Además de sus propiedades nutricionales, a las judías se les atribuyen también algunas propiedades terapéuticas. Al tener un bajo contenido calórico y un buen efecto saciante por el alto contenido en fibra y agua,
la judía verde es ideal para las dietas de pérdida y de control de peso. Tiene
un buen efecto diurético, lo que favorece la eliminación del exceso de líquido
corporal, por lo que es beneficiosa en casos de hipertensión o de cálculos
renales. La vitamina C, los betacarotenos y los compuestos antioxidantes, flavonoides,
carotenoides y ácido clorogénico, contribuyen a prevenir la arteriosclerosis.
El potasio y el magnesio ayudan a reducir la presión arterial al reducir la proporción de sodio. El silicio
contribuye a la formación del hueso y mejora su densidad. La fibra soluble e
insoluble favorece el tránsito intestinal, siendo útil contra el estreñimiento.
La combinación de las vitaminas A, C y el zinc ayudan a prevenir las enfermedades
infecciosas. Los antioxidantes pueden contribuir a la prevención de
enfermedades crónicas.
Fig.2= Algunos platos preparados con judías.
La judía verde se prepara hirviéndola
en agua 10 a 15 minutos o poniéndola 5 min al vapor. Para conservar mejor los
nutrientes, es preferible cocinarlas al vapor en lugar de hervirlas en agua. También se pueden rehogar con un poco de aceite y
ajo en una sartén, una vez hervidas. Las judías secas
deben ponerse previamente a remojo de 8 a 12 horas antes de cocinarlas, para
reducir el tiempo de cocción y que sean más fáciles de digerir. Muchas personas pasan las judías por el pasapuré
después de hervidas para quitarle una buena parte de la cáscara y evitar la
formación de aires en el intestino. Una vez cocidas las judías se utilizan en
muchos platos típicos y para añadirlas a platos combinados y ensaladas.
La judía es uno de los
alimentos más versátiles de la cocina española y mundial. En España se consumen
tanto las vainas frescas como las legumbres secas en multitud de platos. Las
judías verdes una vez hervidas se pueden mezclar con patatas, aceite de oliva,
tomate, ajo y especias, se pueden
tomar con huevo y champiñones, en ensaladas, como
acompañamiento de carnes y pescados o como ingrediente fundamental en la paella.
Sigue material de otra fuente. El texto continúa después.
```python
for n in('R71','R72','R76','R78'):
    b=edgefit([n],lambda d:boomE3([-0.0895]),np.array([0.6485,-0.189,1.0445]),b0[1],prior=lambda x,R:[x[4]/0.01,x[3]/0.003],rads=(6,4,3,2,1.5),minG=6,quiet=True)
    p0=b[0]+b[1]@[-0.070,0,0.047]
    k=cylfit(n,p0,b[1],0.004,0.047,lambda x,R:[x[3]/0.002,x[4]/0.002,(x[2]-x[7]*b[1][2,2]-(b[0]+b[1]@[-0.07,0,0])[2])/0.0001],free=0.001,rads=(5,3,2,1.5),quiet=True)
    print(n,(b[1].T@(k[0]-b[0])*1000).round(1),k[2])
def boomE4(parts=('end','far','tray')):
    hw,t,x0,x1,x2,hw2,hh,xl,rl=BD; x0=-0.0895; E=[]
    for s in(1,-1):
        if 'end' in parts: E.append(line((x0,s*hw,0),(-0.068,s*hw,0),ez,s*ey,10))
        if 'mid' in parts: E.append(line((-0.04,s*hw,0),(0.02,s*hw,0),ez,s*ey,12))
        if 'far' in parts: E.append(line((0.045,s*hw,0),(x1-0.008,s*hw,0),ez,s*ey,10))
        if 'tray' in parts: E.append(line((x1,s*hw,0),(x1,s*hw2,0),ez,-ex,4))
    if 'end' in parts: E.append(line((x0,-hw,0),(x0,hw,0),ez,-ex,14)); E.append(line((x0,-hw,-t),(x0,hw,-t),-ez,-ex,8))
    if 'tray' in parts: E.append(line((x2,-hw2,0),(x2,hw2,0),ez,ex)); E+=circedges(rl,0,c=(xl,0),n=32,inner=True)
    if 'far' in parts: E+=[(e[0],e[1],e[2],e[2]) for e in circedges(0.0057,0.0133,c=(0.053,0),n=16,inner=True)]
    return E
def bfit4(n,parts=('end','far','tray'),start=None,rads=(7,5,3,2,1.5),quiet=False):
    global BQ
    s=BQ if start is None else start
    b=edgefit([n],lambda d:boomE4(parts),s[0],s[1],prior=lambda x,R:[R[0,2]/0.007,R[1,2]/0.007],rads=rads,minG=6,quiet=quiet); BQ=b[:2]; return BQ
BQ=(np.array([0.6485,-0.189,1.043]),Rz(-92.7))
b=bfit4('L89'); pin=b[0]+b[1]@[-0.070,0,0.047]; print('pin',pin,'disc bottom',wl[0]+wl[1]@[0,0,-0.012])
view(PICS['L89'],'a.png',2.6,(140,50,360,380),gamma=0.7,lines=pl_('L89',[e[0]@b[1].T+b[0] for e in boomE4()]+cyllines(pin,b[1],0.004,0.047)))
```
Con la judía seca se prepara la Fabada asturiana añadiendo chorizo, morcilla y
lacón; el Cocido montañés con alubias blancas, berza y cerdo; el Pote asturiano,
con fabes con verduras y embutidos; los Judiones de La Granja, en Segovia, judiones
gigantes con chorizo y oreja; las Alubias de El Barco de Ávila, cocidas con
chorizo o morcilla; el arroz con alubias negras; el Caldo gallego, alubias
blancas con grelos, patata y cerdo, y en ensalada. También es un ingrediente que se utiliza para
hacer patés vegetales.
Por su gran aporte energético y su importante contenido en
nutrientes y proteínas de origen vegetal las judías son consideradas un
alimento de uso universal y muy adecuado para el consumo humano. La combinación de legumbres y cereales en la alimentación habitual aporta todos los aminoácidos esenciales necesarios en la dieta de una persona. La conocida
dificultad para hacer la digestión intestinal de todas las legumbres y en
concreto de las judías, hace necesario que se haga una puesta en remojo de las
judías durante al menos 8 horas y una cocción larga y adecuada, a la que se le
pueden añadir plantas carminativas para evitar que se formen esos aires.